Find the mean and variance of X, where X is the number of distinct results of a 12-sided die rolled 5 times (e.g. {3,11,12,3,11} returns X=3).

Answer 1

We show how to solve the problem if a $d$-sided die is rolled $m$ times. The technique we use, called the method of Indicator Random Variables, is quite powerful.

Let $Y$ be the number of sides that we don't see. Then $X=d-Y$, so $E(X)=d-E(Y)$.

For each of the numbers $1$ to $d$, let $Y_i=1$ if we never see $i$, and $Y_i=0$ otherwise. Note that $$Y=Y_1+Y_2+\cdots +Y_d,$$ so by the linearity of expectation we have $$E(Y)=E(Y_1)+E(Y_2)+\cdots +E(Y_d).$$ For any $i$, we have $\Pr(Y_i=1)=\left(\frac{d-1}{d}\right)^m$. It follows that $E(Y)=d\left(\frac{d-1}{d}\right)^m$, and therefore $$E(X)=d-d\left(\frac{d-1}{d}\right)^m.$$

We will leave a small part of the variance calculation to you, but give a very detailed outline.

Note that $\text{Var}(X)=\text{Var}(Y)$, and $\text{Var}(Y)=E(Y^2)-(E(Y))^2$.

So it remains to calculate $E(Y_1+Y_2+\cdots+Y_d)^2$. Expand. We want $$\sum_1^dE(Y_i^2) +\sum_{i\ne j}E(Y_iY_j).$$ The first sum has already been computed, since $Y_i^2=Y_i$. For the second, we need to find $\Pr(X_iX_j)=1$. The probability that we see neither $i$ nor $j$ in $m$ trials is $\left(\frac{d-2}{d}\right)^m$. There are $d(d-1)$ ordered pairs $(i,j)$ with $i\ne j$. Now you can put the pieces together.

Remark: For a mere $5$ tosses, we can find explicitly the probability distribution of your random variable $X$, and then find the mean and variance. That is likely what you are expected to do. What is the probability that $X=1$? All results must be the same. There are $12$ possible results. Each has probability $1/12$, so the probability that $X=1$ is $(12)(1/12)^{5}$.

The probability that $X=5$ is also easy. We must get all different tosses.
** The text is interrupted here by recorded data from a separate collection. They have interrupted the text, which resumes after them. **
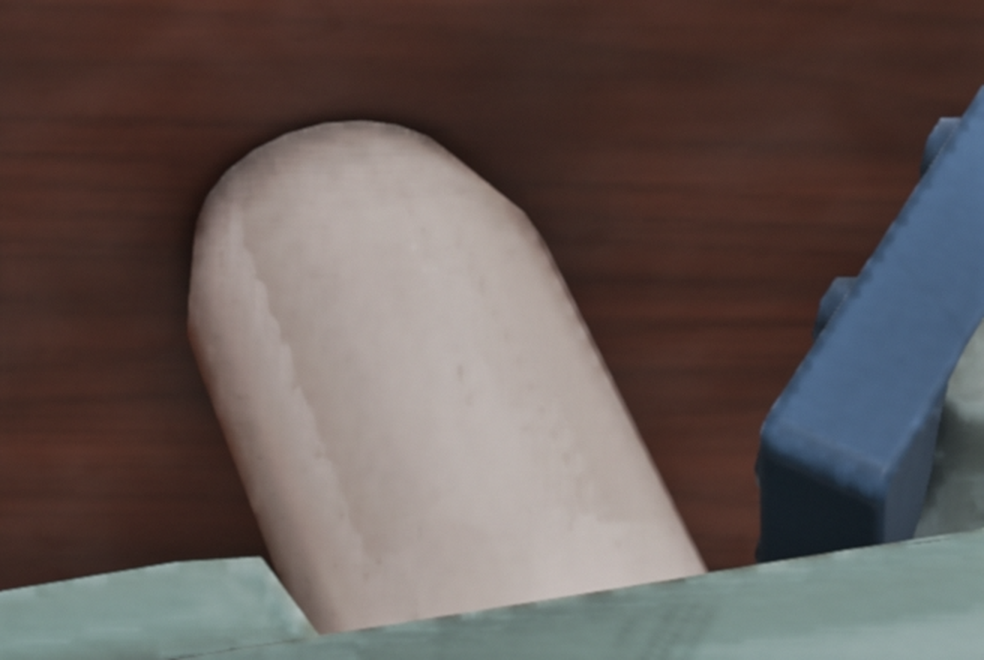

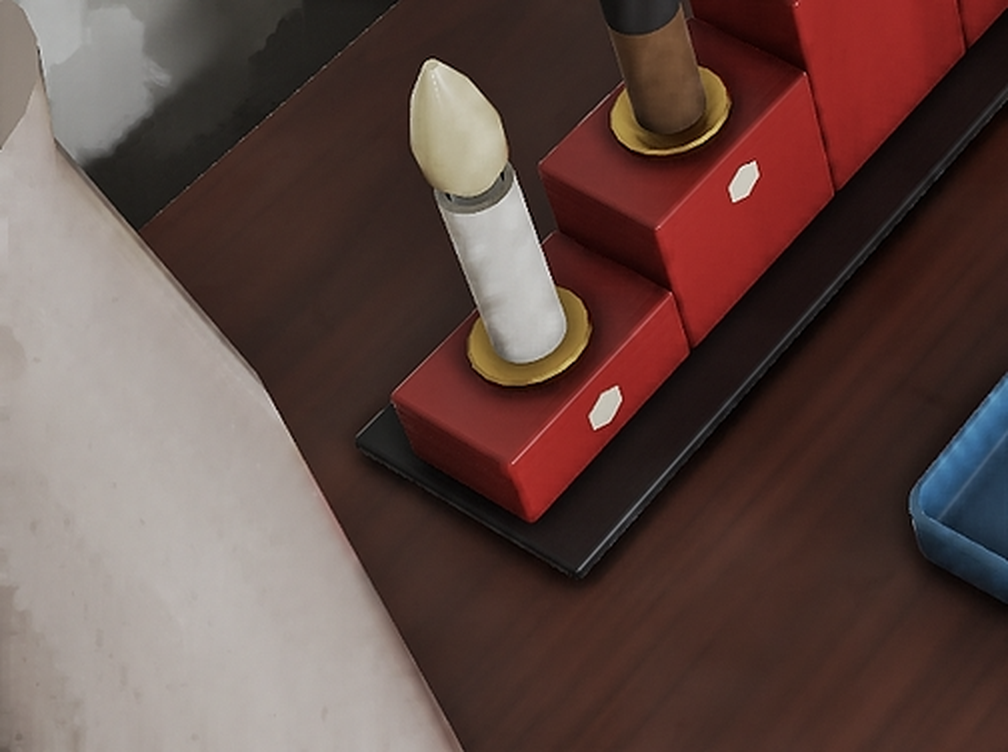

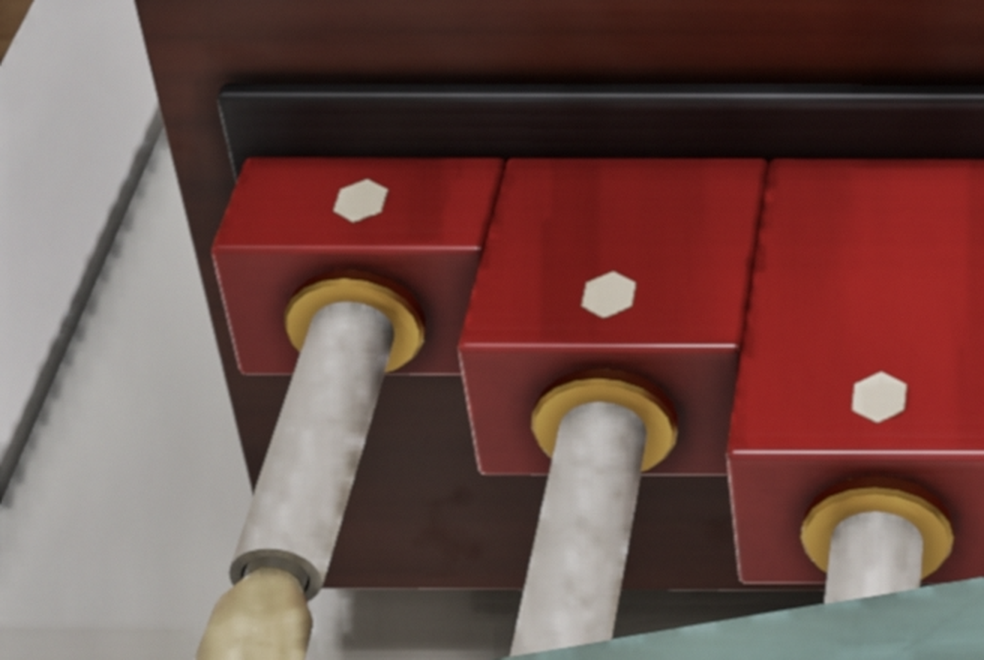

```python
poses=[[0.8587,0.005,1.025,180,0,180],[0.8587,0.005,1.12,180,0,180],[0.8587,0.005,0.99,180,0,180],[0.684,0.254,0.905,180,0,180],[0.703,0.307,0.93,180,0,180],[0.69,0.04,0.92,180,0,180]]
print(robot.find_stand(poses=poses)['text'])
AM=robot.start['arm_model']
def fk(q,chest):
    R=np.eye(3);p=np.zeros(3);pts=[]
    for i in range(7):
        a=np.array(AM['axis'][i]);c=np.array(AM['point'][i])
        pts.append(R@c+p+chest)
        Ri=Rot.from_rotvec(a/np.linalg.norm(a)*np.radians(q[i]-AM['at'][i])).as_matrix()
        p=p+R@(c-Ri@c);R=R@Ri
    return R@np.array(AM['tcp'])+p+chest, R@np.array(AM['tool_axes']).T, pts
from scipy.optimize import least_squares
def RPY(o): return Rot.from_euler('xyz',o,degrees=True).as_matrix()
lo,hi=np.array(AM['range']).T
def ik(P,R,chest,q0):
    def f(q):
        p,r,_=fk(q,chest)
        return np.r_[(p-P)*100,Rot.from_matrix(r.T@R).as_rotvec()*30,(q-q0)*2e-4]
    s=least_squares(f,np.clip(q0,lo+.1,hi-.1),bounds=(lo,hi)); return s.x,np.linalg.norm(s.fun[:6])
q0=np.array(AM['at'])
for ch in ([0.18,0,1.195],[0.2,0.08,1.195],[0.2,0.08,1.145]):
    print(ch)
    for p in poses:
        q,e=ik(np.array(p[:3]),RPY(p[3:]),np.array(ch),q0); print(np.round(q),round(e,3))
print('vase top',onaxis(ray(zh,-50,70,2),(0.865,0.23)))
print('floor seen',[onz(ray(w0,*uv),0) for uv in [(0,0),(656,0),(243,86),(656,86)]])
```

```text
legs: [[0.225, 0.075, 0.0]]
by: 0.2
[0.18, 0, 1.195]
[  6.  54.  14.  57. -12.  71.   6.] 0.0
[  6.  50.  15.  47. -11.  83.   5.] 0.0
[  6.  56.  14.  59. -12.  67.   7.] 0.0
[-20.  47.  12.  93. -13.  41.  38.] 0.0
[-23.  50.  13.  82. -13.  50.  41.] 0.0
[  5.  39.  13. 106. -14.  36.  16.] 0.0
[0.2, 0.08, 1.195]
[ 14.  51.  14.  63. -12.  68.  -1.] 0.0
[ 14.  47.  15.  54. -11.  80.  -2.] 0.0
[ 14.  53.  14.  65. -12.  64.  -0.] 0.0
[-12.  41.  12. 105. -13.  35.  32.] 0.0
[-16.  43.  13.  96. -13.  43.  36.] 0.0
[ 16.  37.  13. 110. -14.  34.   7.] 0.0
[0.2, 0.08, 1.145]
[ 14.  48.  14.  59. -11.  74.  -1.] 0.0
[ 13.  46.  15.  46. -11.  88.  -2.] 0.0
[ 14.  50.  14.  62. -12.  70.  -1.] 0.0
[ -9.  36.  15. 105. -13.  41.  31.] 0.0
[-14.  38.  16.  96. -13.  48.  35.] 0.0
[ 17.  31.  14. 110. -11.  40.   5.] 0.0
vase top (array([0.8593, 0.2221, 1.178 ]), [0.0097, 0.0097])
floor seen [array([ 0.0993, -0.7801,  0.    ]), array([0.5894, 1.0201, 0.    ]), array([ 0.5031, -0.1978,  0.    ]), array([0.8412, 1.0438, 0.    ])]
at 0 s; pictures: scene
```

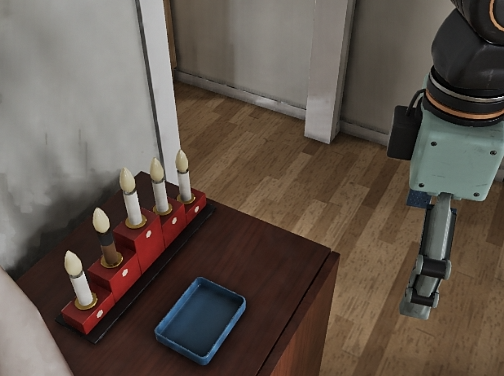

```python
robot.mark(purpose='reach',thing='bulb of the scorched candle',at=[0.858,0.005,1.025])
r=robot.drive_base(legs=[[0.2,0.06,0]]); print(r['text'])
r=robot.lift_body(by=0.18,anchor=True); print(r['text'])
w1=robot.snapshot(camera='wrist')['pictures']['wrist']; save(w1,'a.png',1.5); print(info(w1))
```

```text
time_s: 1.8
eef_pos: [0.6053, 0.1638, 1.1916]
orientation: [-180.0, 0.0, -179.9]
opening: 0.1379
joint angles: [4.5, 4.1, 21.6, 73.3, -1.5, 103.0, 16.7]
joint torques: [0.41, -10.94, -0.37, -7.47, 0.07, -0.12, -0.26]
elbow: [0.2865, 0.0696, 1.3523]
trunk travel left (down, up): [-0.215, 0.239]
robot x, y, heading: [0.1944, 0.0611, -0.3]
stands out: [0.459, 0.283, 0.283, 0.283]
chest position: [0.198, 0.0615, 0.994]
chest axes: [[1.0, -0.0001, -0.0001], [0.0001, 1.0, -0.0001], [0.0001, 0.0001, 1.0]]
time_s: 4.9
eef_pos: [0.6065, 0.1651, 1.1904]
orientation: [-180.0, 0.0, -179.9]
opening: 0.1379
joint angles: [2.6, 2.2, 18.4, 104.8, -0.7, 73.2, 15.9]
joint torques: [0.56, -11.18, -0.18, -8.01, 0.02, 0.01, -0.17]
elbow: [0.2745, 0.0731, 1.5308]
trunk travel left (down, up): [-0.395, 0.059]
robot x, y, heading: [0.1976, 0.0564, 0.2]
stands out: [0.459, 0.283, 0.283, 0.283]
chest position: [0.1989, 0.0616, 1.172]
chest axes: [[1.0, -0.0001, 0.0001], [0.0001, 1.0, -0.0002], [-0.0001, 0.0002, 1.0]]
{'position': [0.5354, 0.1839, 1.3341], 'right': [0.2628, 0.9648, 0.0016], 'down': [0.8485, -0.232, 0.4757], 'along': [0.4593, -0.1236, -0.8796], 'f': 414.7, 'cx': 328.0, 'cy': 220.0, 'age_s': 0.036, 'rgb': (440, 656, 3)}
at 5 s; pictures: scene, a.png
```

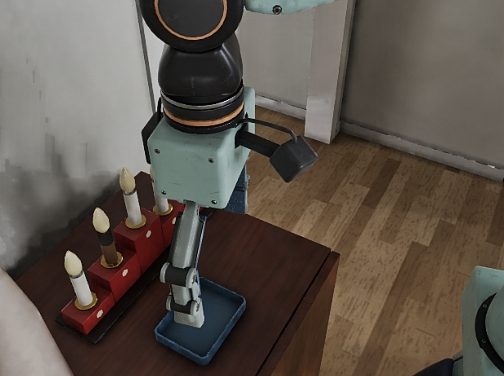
The probability of that is $(12)(11)(10)(9)(8)/12^5$.

Now find the probability that $X=4$. So we get $1$ repeat. The repeated result can be chosen n $12$ ways. Where in the tossing it occurs can be chosen in $\binom{5}{2}$ ways. The rest can be filled in with distinct numbers in $(11)(10)(9)$ ways. So $\Pr(X=3)=(12)\binom{5}{2}(11)(10)(9)/12^5$.

Now it remains to find one of $\Pr(X=2)$ or $\Pr(X=3)$. They are both a little unpleasant, but once you have one of them, the other is no problem, since $\Pr(X=1)+\cdots+\Pr(X=5)=1$.